Out of desperation, I tried to arrange to get into a home for mental health patients on the North Shore. Before admitting me, however, my care team suggested I see a different psychiatrist for a second opinion.
In many ways, I credit this doctor for saving my life. He immediately took a drastically different approach, insisting that there was too much of a link between my seizures and my strange behaviour. He took me off all of my medication except for my sleeping pills, and ordered me back to see my neurologist. For the first time I felt some hope.
My neurologist recommended further testing for rare diseases, and I underwent another round of spinal taps, EEGs, and blood tests. I remember waiting anxiously for the results, equally terrified that there would be something wrong with me and that there would be nothing wrong at all.
Finally, the results from a blood test which had been shipped to Calgary came back with an identifiable issue. I had a high count of antibodies in my blood, which indicated that I may have Anti-NMDA Receptor Encephalitis.
To be honest, what followed is a bit of a blur, one that may be better explained by the people who surrounded me at that time. What I do know is mostly made up of what I’ve been told.
I know I went into hospital in North Vancouver, but was then transferred to VGH, where I spent nearly a month in intensive care and underwent steroid treatment, plasma exchange, and a chemo-like treatment called Rituximab. At one point, I was taking 16 pills a day. Then I spent about two weeks at a facility at UBC before being discharged.
But what it felt like to me was a series of nightmarish, often psychedelic dreams. I saw the world all in shades of one colour, and dreamt of being strapped into a hospital bed, fighting my restraints. I went through periods of mutism and catatonia. I felt like I could see and feel music.

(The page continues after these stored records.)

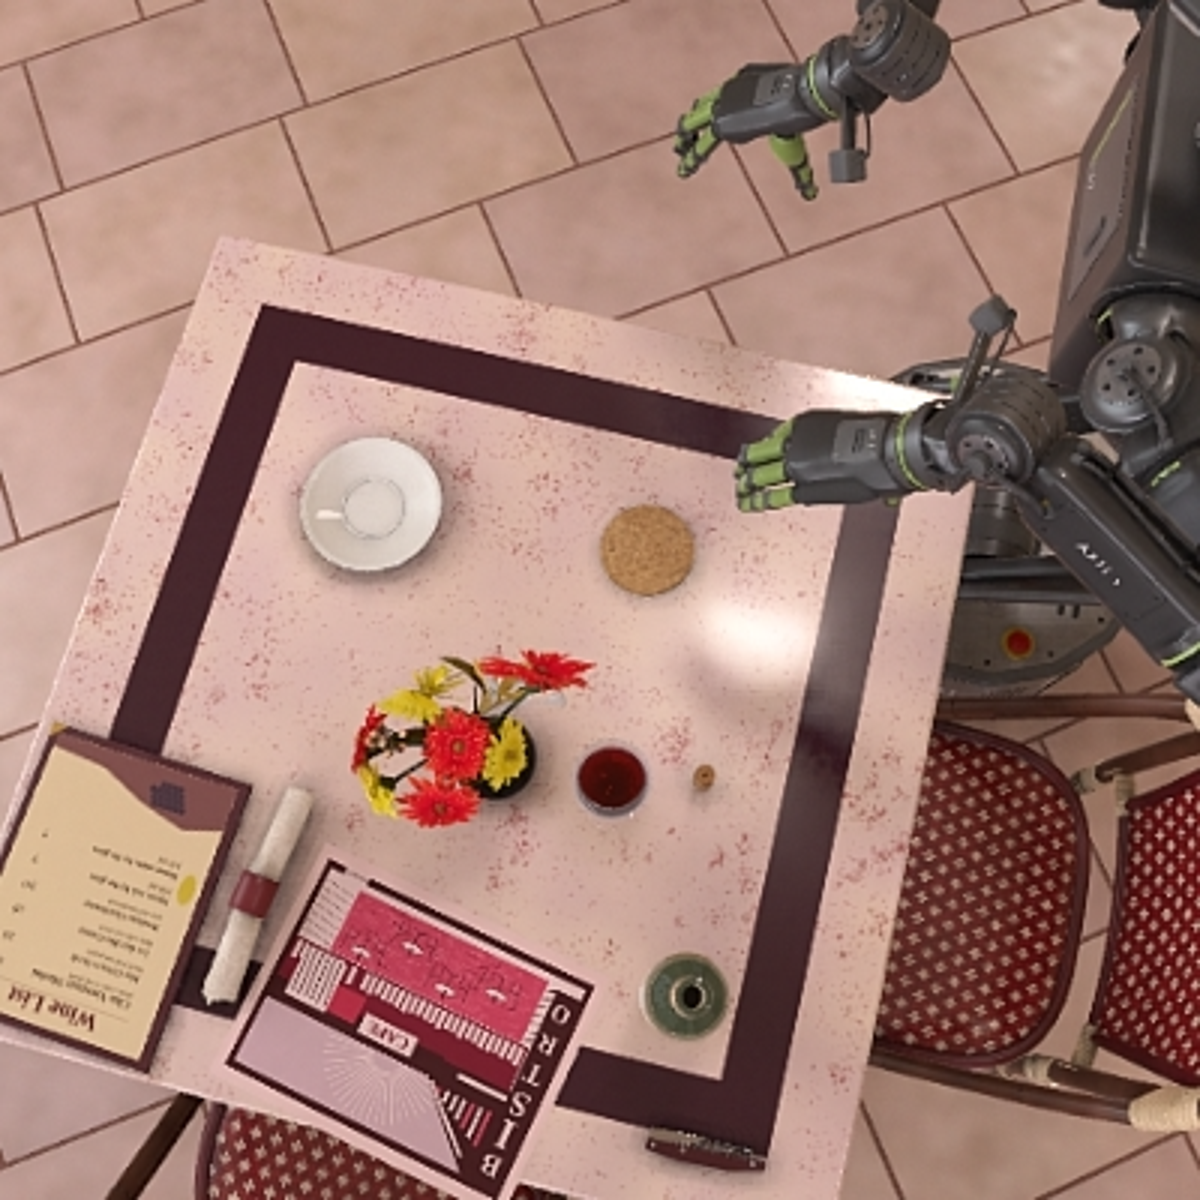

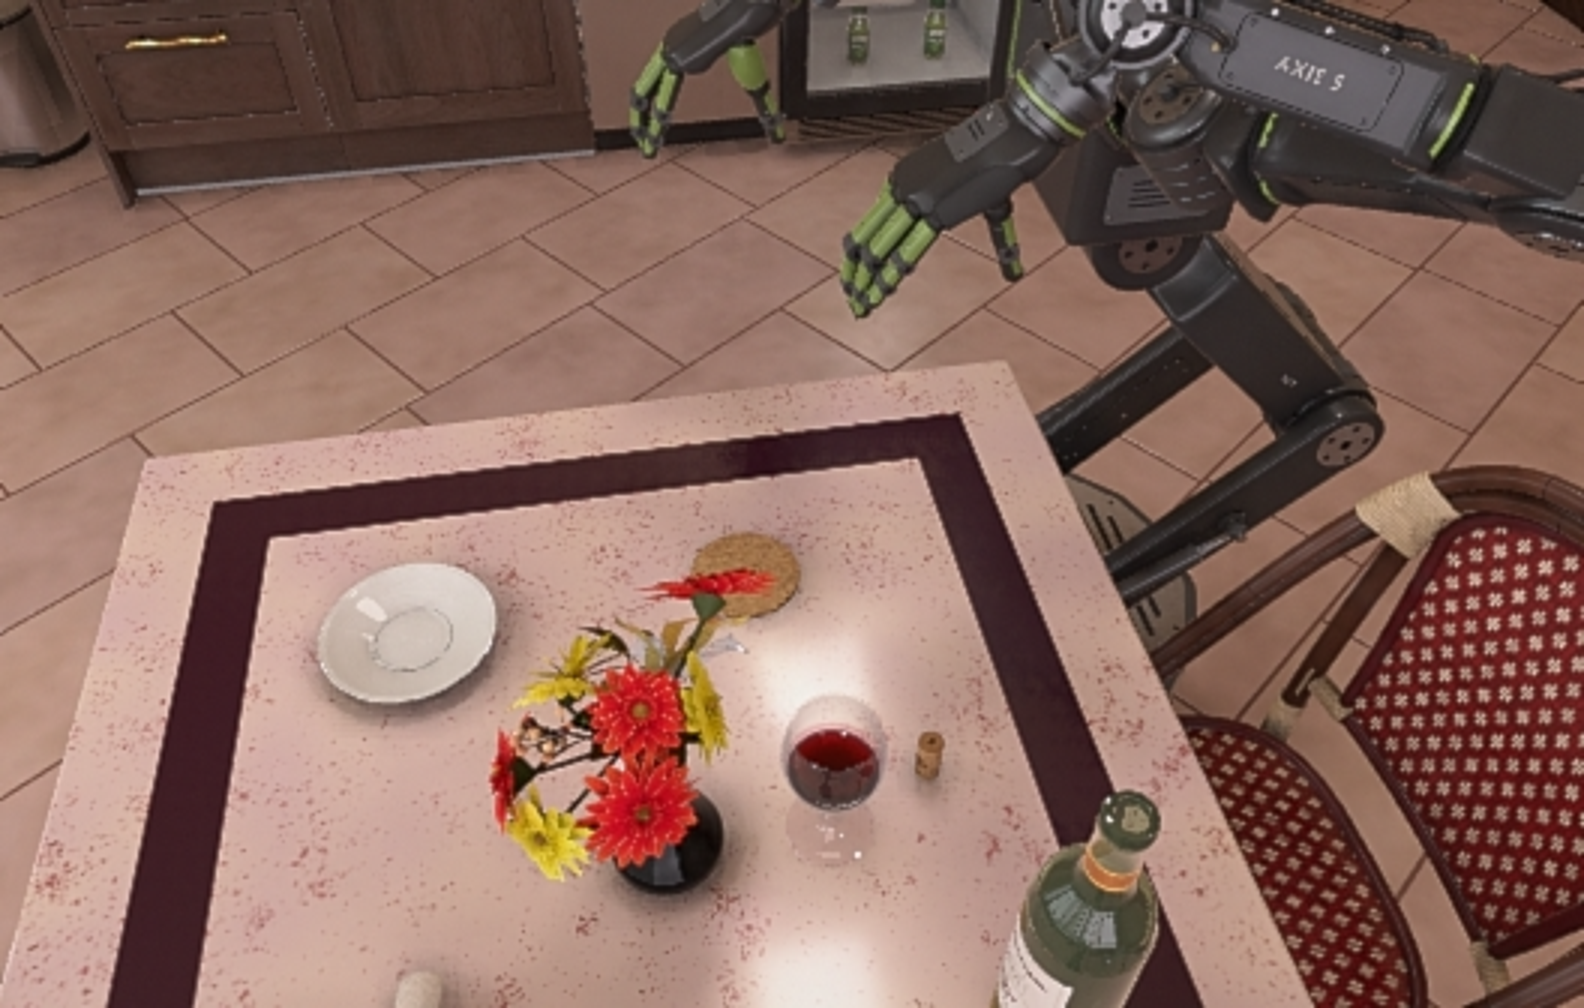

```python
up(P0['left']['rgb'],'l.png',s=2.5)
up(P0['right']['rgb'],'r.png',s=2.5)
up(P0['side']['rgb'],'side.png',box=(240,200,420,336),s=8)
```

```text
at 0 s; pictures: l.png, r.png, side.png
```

Since coming home my recovery has been both impressively rapid and painfully slow. In hindsight, even though I felt triumphant at the time, I was sluggish and off even for my first month or two at home. But as my medication has reduced and the swelling in my brain has gone down, I’ve slowly begun to settle into my old mannerisms and approach to life. When I’m able to, I can even write a few coherent sentences.

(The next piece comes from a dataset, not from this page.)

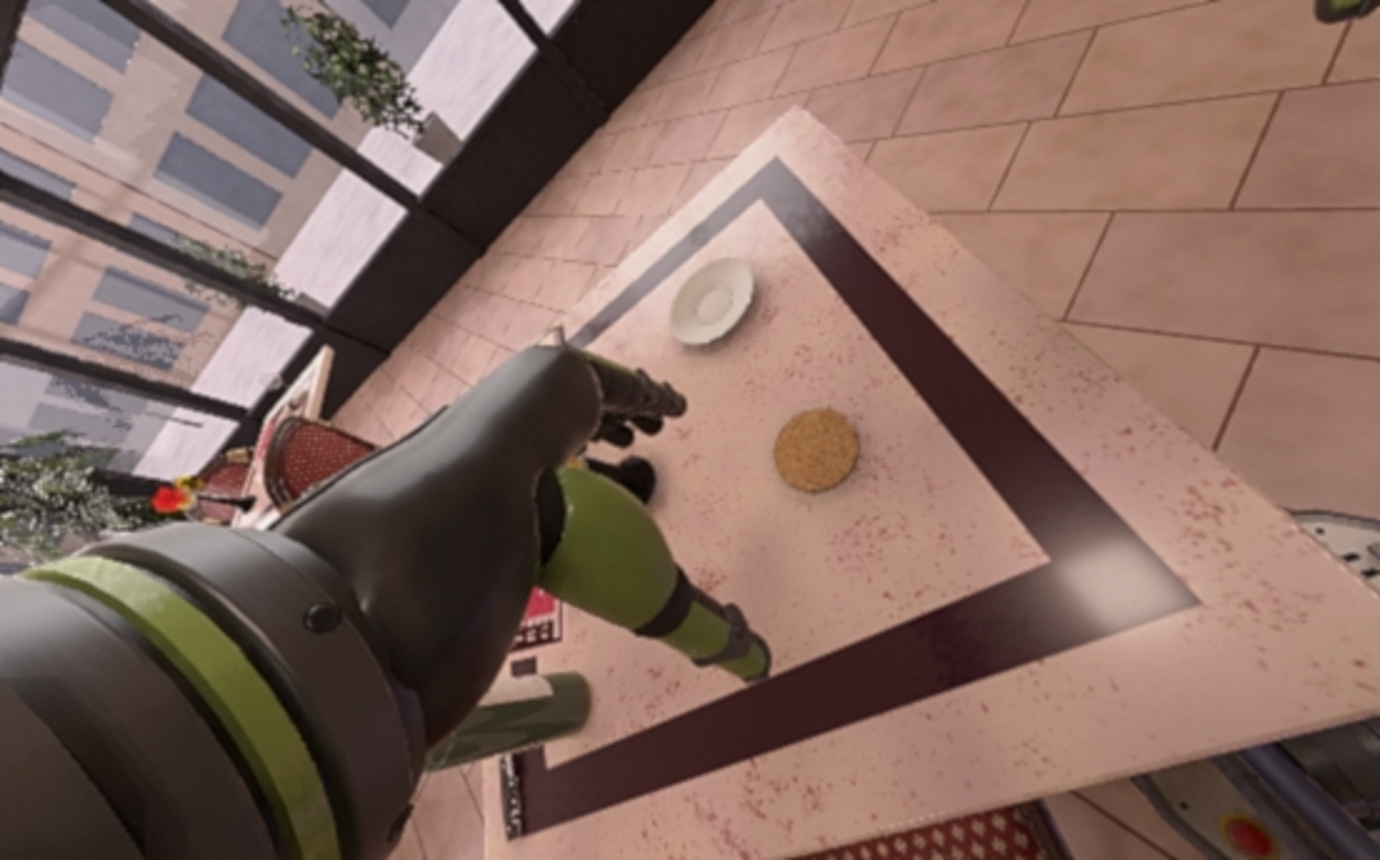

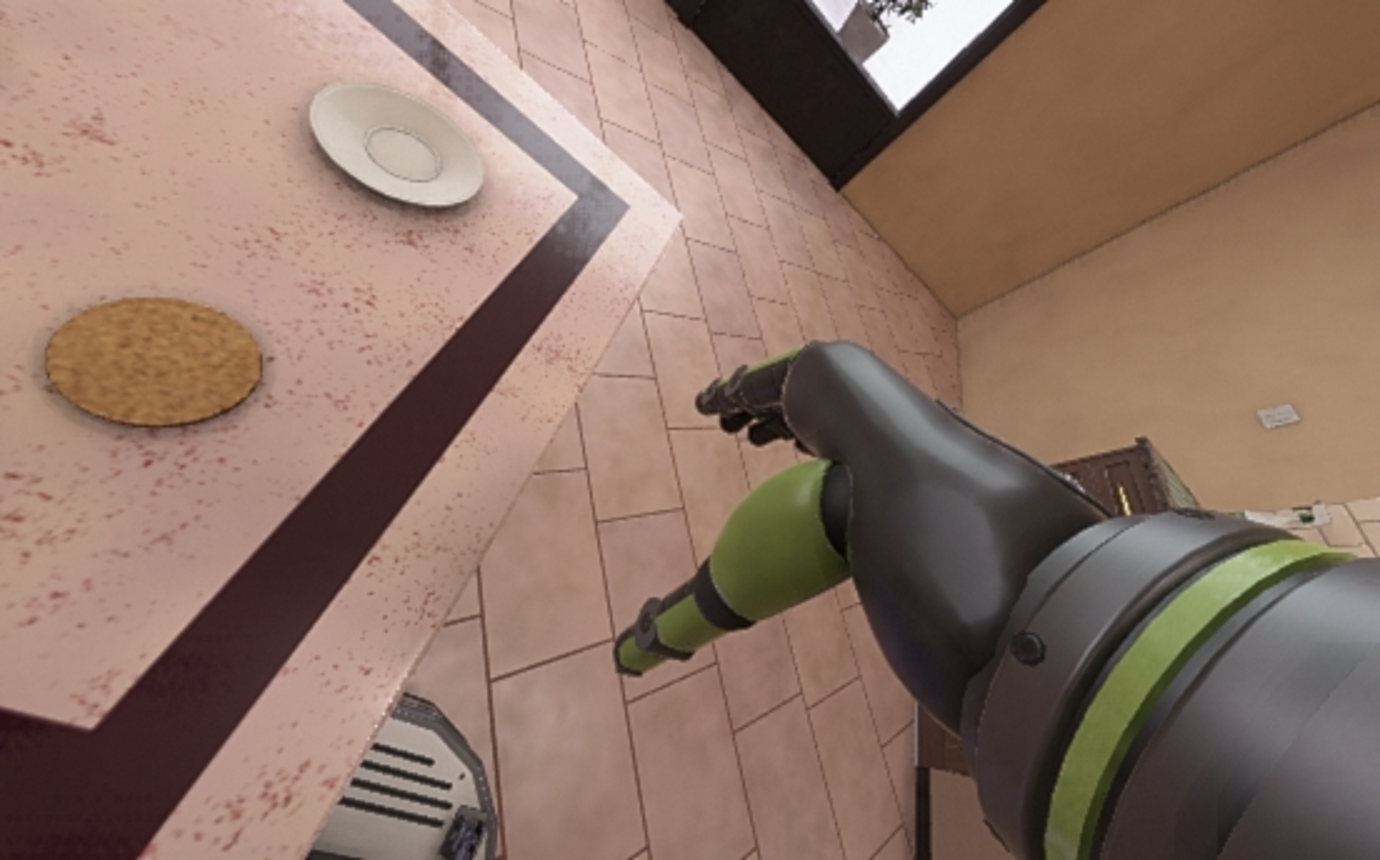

Every week I inch closer and closer to my former self, but at the same time, I know I’ve been irreversibly changed.
Anti-NMDA Receptor Encephalitis is a horrifying disease.

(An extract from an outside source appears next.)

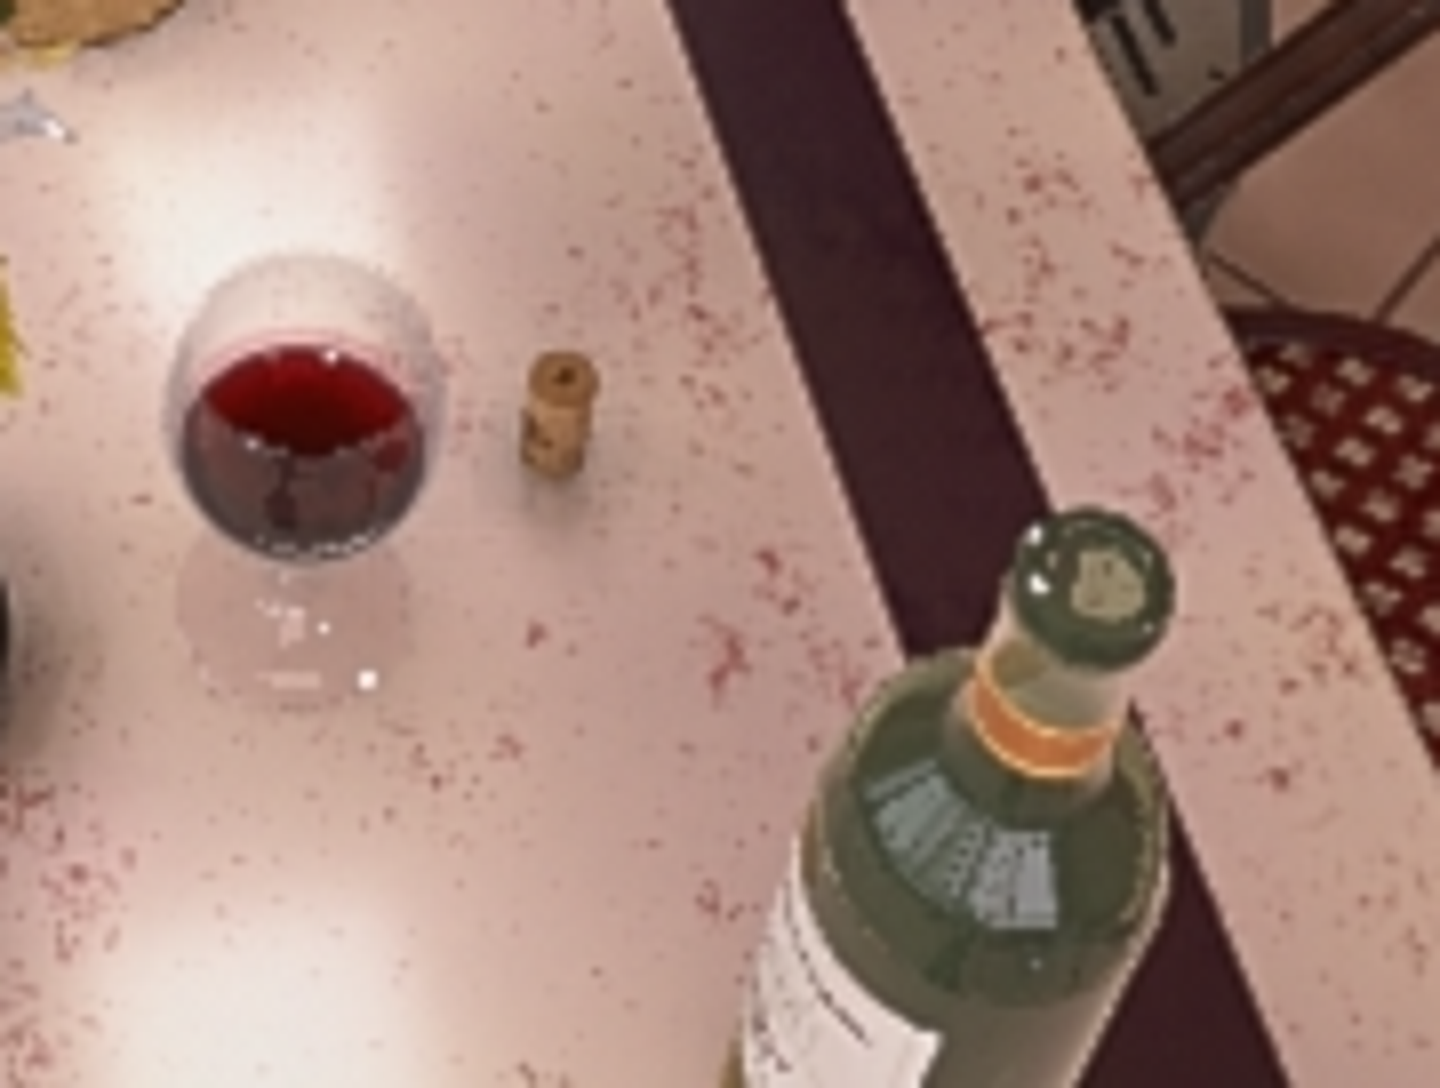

I was struck particularly hard by a passage in Brain On Fire, when the author writes, “But most do survive. Even though it’s a hellish experience, the disease is unique in that way, compared to other forms of deadly encephalitis or debilitating autoimmune diseases. It’s difficult to find another example where a patient can be comatose and near death, even in an intensive care unit, for many months yet eventually emerge relatively, or even fully unscathed.”
And so that is me today, a survivor.
I have been to Hell and back – and I don’t necessarily mean that figuratively – and now I’m here, with all of you.
And all I can do is, again, thank you for your presence. In particular, I want to thank my parents, who fought tooth and nail for me, my sister and brother, my best friends, Eli, Ashley, and Aneesha, who have loved me since we were twelve years old and all wore Old Navy flip flops, the doctors and nurses who took such good care of me and continue to steer me on my path to recovery, my co-workers at Ecojustice who fearlessly defend our planet and have stood by me all this time, and, of course, the unstoppable Julia Hunter, who is the reason we’re all here tonight.
And, lastly, I promise you that I will do what I can with this second chance at life. I owe it to you all, and to myself.